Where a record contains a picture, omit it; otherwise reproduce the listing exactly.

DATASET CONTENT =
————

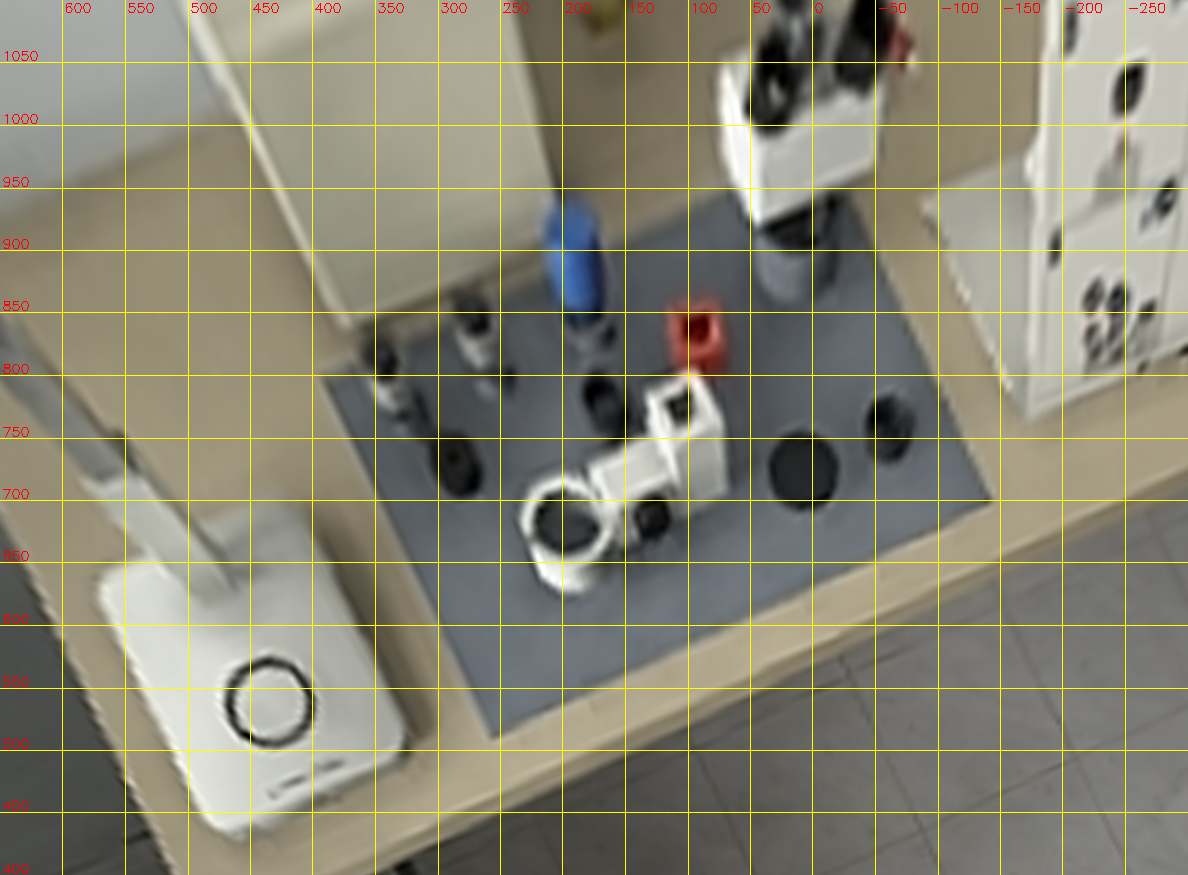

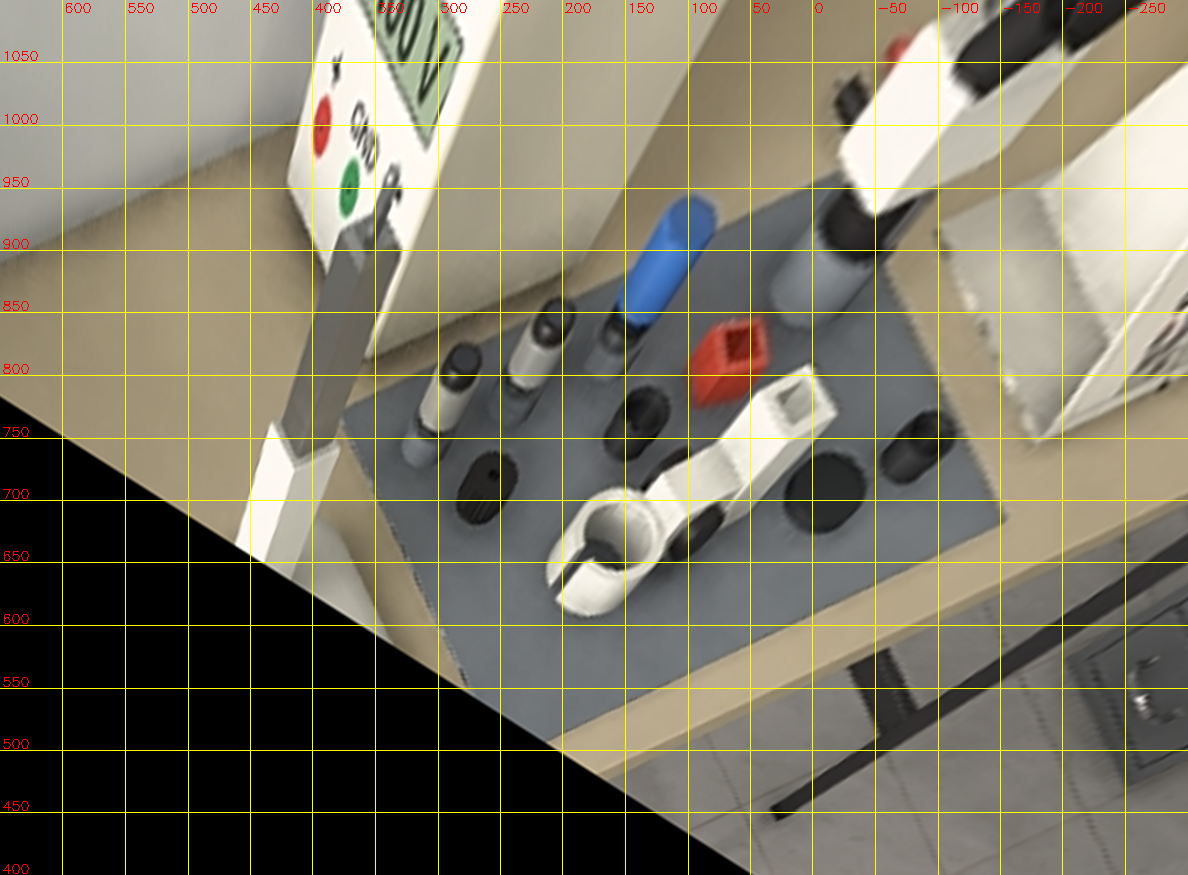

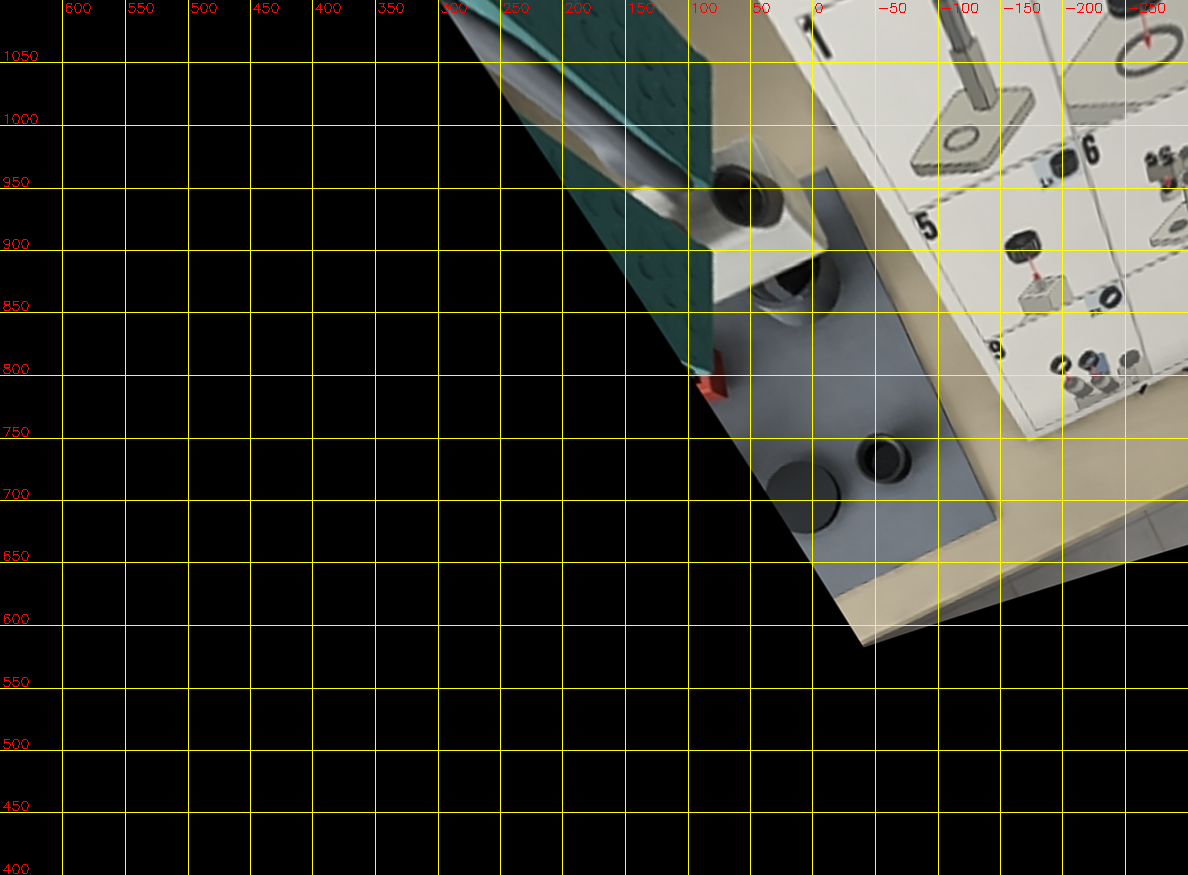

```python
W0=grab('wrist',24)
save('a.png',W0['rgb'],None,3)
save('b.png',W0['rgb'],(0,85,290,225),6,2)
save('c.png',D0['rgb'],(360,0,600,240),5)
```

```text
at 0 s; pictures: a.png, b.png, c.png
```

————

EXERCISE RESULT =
```python
W0=grab('wrist',24)
save('a.png',W0['rgb'],None,3)
save('b.png',W0['rgb'],(0,85,290,225),6,2)
save('c.png',D0['rgb'],(360,0,600,240),5)
```

```text
at 0 s; pictures: a.png, b.png, c.png
```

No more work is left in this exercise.